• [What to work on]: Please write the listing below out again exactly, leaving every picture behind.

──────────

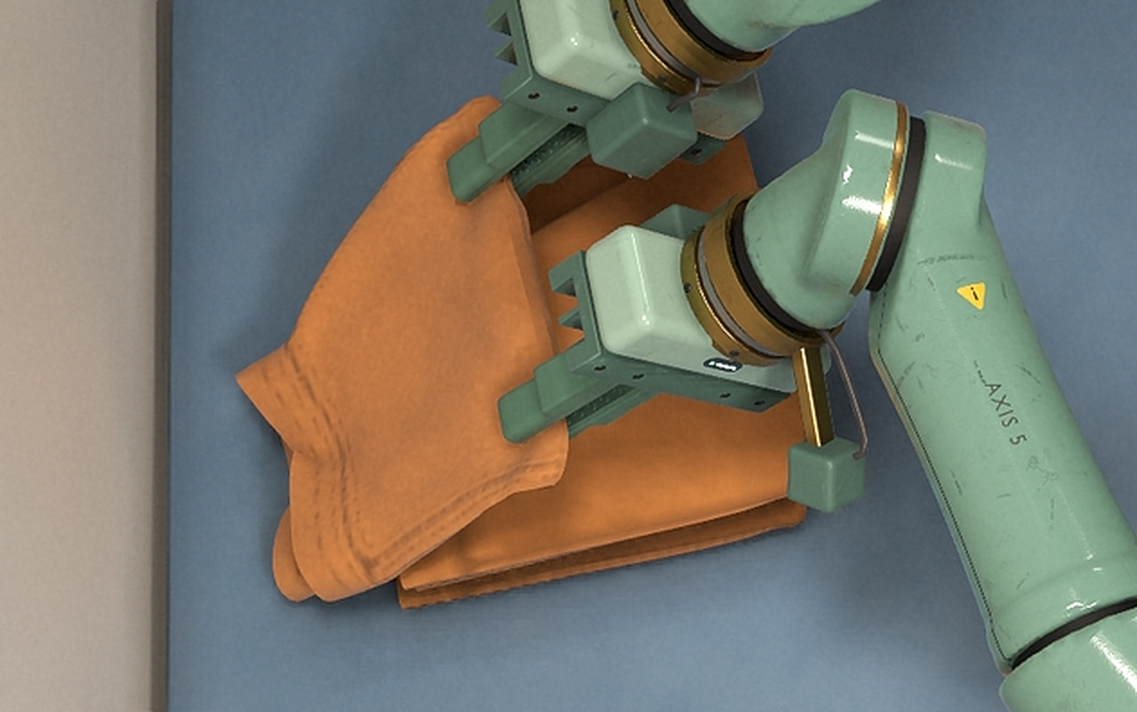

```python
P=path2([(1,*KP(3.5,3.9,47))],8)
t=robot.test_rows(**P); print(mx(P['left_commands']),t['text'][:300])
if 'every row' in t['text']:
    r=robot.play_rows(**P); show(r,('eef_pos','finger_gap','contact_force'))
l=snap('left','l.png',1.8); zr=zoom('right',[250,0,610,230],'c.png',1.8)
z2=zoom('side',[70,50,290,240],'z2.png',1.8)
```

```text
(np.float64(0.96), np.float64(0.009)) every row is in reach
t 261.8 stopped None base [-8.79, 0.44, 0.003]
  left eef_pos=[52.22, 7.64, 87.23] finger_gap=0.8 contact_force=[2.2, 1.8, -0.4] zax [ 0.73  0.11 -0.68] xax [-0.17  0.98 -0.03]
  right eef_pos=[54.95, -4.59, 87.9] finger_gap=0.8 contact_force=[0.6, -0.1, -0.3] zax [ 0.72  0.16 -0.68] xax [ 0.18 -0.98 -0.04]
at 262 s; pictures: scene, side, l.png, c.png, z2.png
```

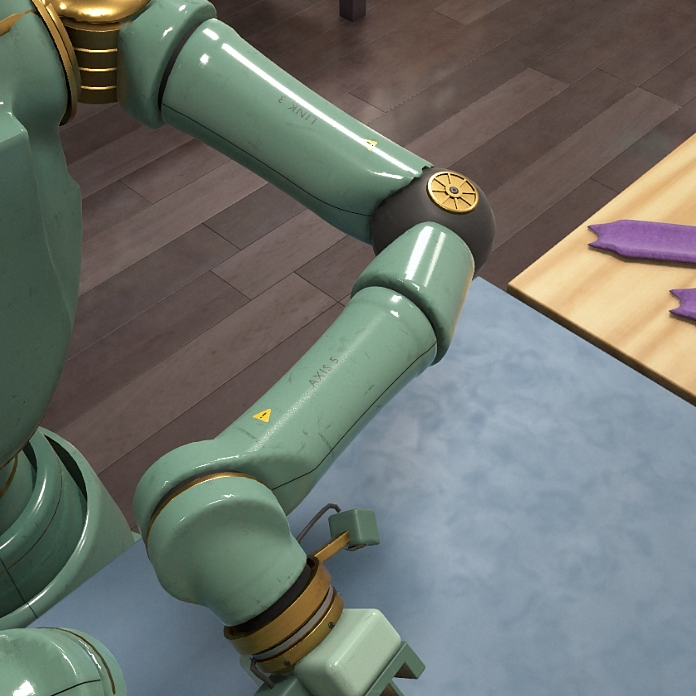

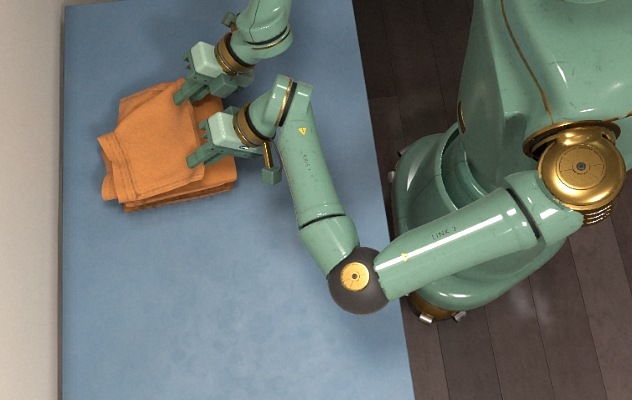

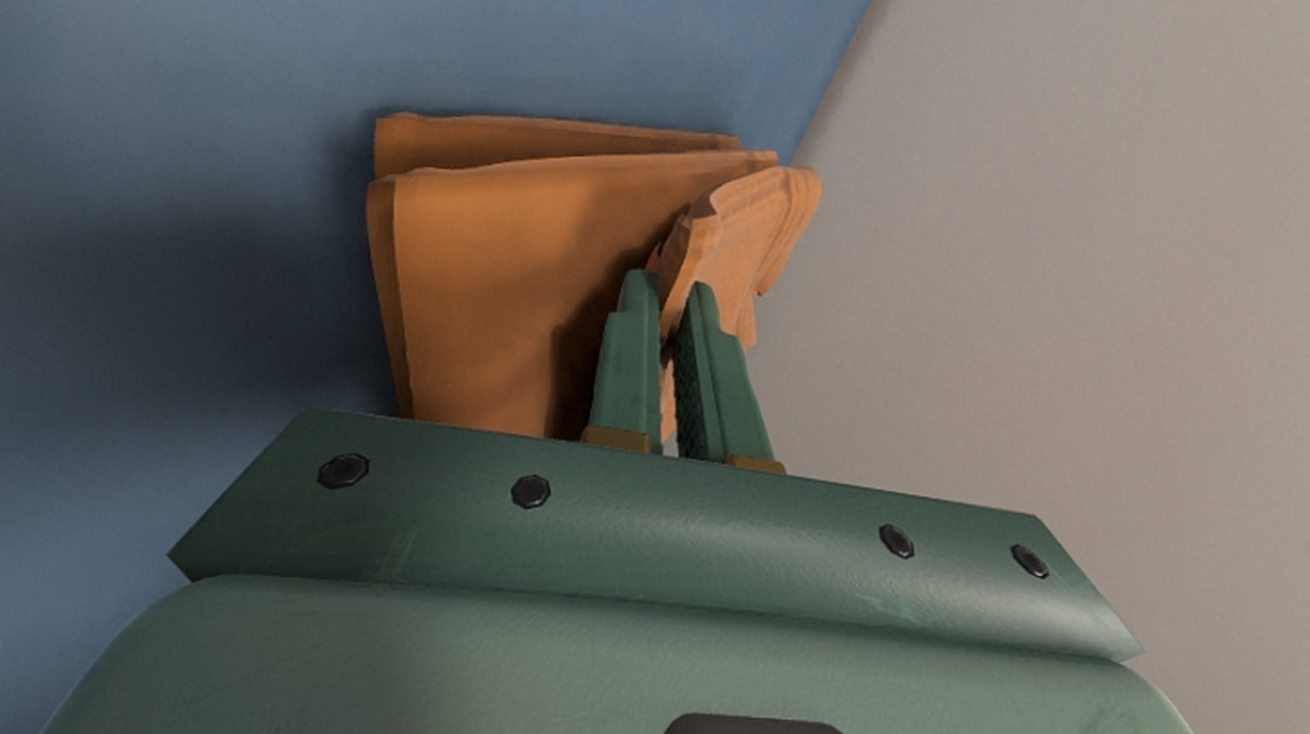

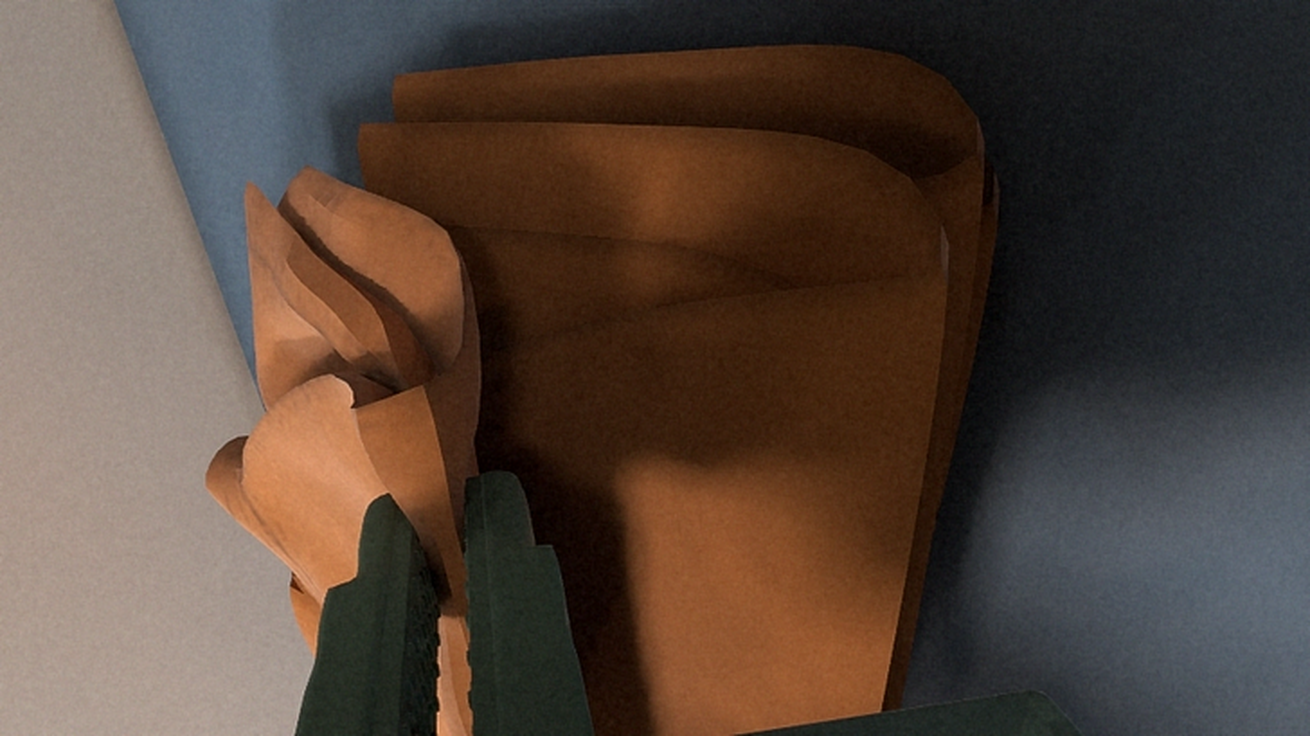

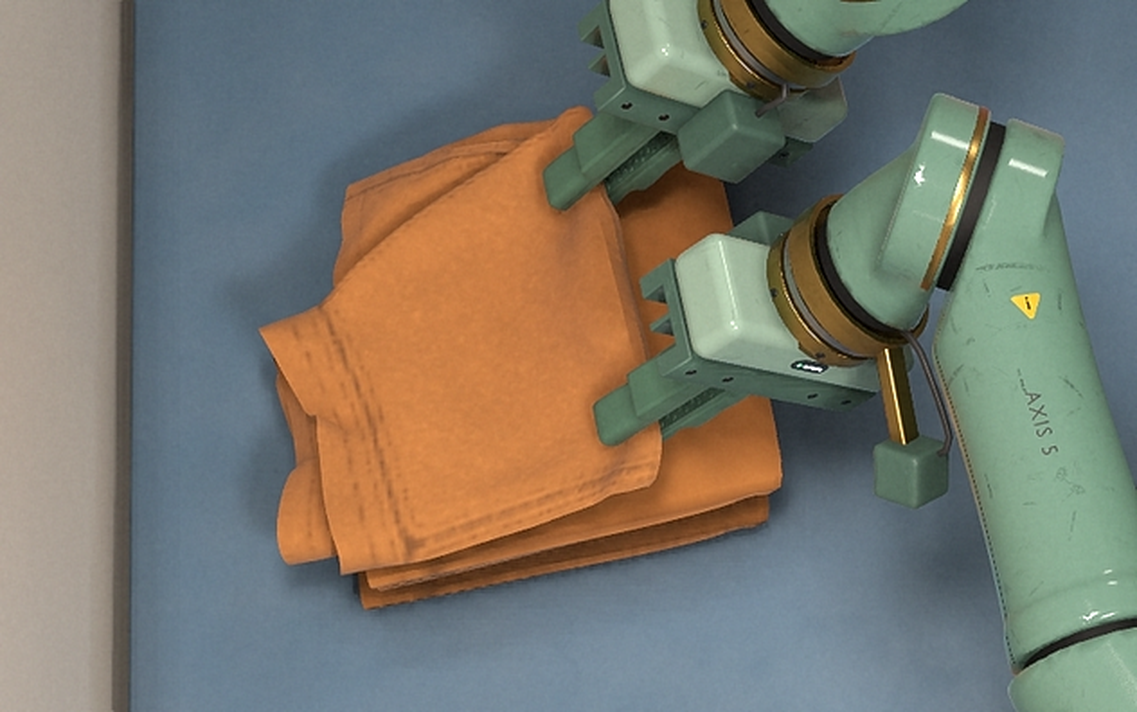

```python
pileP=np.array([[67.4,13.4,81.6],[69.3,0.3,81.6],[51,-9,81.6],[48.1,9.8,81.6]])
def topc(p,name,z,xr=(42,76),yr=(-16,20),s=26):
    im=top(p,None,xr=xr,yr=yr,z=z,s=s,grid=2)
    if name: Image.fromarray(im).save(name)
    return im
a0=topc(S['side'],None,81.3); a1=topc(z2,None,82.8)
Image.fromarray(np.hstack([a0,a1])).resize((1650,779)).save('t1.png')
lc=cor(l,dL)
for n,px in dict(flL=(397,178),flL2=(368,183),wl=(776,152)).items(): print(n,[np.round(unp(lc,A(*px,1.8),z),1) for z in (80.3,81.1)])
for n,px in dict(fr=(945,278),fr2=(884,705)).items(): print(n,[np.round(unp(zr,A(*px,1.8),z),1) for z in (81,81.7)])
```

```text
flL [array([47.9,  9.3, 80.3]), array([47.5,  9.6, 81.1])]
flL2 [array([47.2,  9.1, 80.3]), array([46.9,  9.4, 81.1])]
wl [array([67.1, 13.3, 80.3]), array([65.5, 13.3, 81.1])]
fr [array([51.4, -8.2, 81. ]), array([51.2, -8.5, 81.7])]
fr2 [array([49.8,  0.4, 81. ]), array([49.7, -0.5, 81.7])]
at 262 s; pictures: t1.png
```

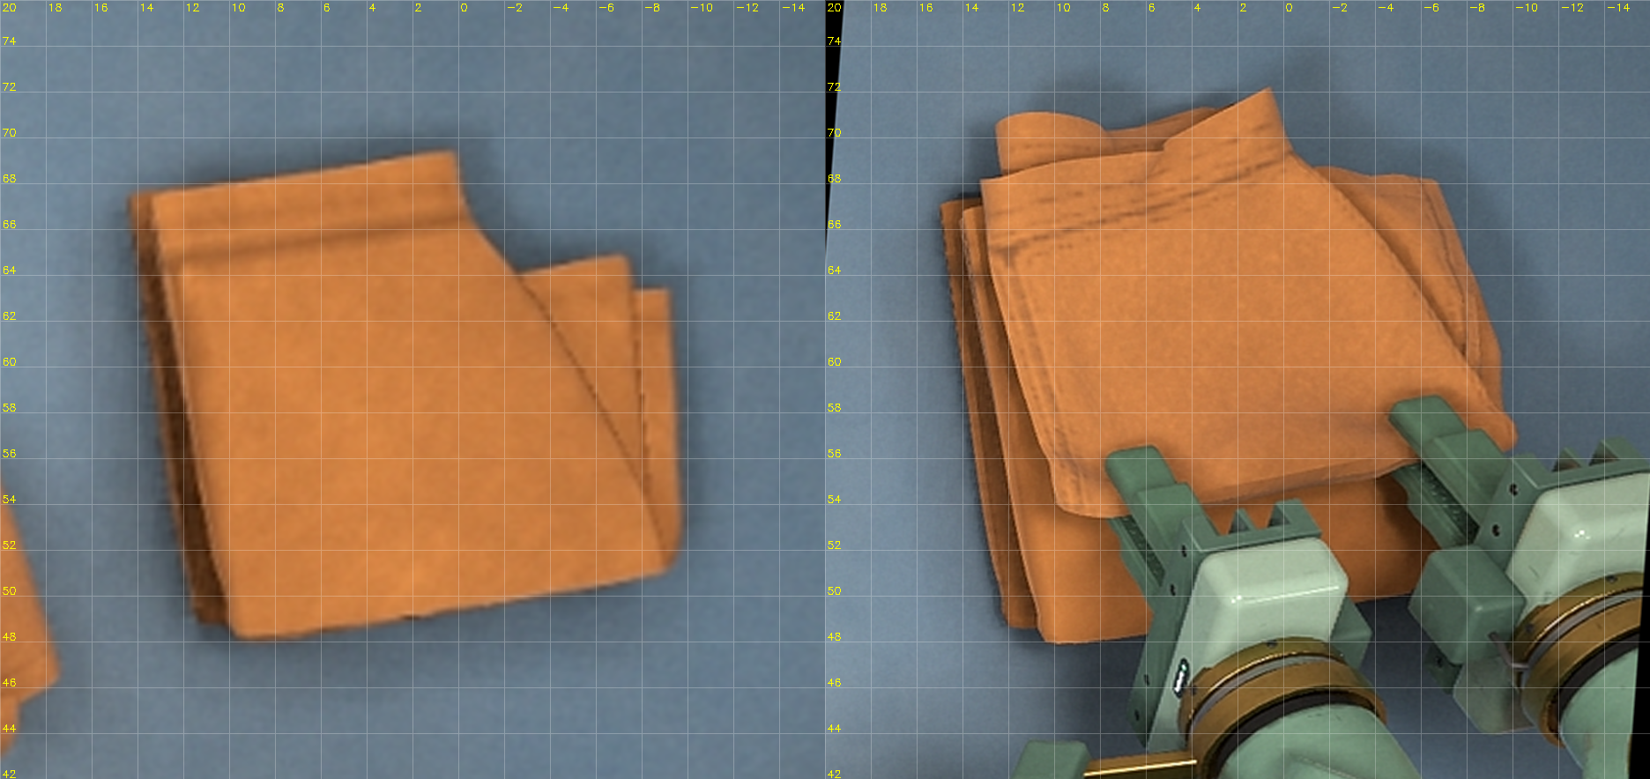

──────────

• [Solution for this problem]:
```python
P=path2([(1,*KP(3.5,3.9,47))],8)
t=robot.test_rows(**P); print(mx(P['left_commands']),t['text'][:300])
if 'every row' in t['text']:
    r=robot.play_rows(**P); show(r,('eef_pos','finger_gap','contact_force'))
l=snap('left','l.png',1.8); zr=zoom('right',[250,0,610,230],'c.png',1.8)
z2=zoom('side',[70,50,290,240],'z2.png',1.8)
```

```text
(np.float64(0.96), np.float64(0.009)) every row is in reach
t 261.8 stopped None base [-8.79, 0.44, 0.003]
  left eef_pos=[52.22, 7.64, 87.23] finger_gap=0.8 contact_force=[2.2, 1.8, -0.4] zax [ 0.73  0.11 -0.68] xax [-0.17  0.98 -0.03]
  right eef_pos=[54.95, -4.59, 87.9] finger_gap=0.8 contact_force=[0.6, -0.1, -0.3] zax [ 0.72  0.16 -0.68] xax [ 0.18 -0.98 -0.04]
at 262 s; pictures: scene, side, l.png, c.png, z2.png
```






```python
pileP=np.array([[67.4,13.4,81.6],[69.3,0.3,81.6],[51,-9,81.6],[48.1,9.8,81.6]])
def topc(p,name,z,xr=(42,76),yr=(-16,20),s=26):
    im=top(p,None,xr=xr,yr=yr,z=z,s=s,grid=2)
    if name: Image.fromarray(im).save(name)
    return im
a0=topc(S['side'],None,81.3); a1=topc(z2,None,82.8)
Image.fromarray(np.hstack([a0,a1])).resize((1650,779)).save('t1.png')
lc=cor(l,dL)
for n,px in dict(flL=(397,178),flL2=(368,183),wl=(776,152)).items(): print(n,[np.round(unp(lc,A(*px,1.8),z),1) for z in (80.3,81.1)])
for n,px in dict(fr=(945,278),fr2=(884,705)).items(): print(n,[np.round(unp(zr,A(*px,1.8),z),1) for z in (81,81.7)])
```

```text
flL [array([47.9,  9.3, 80.3]), array([47.5,  9.6, 81.1])]
flL2 [array([47.2,  9.1, 80.3]), array([46.9,  9.4, 81.1])]
wl [array([67.1, 13.3, 80.3]), array([65.5, 13.3, 81.1])]
fr [array([51.4, -8.2, 81. ]), array([51.2, -8.5, 81.7])]
fr2 [array([49.8,  0.4, 81. ]), array([49.7, -0.5, 81.7])]
at 262 s; pictures: t1.png
```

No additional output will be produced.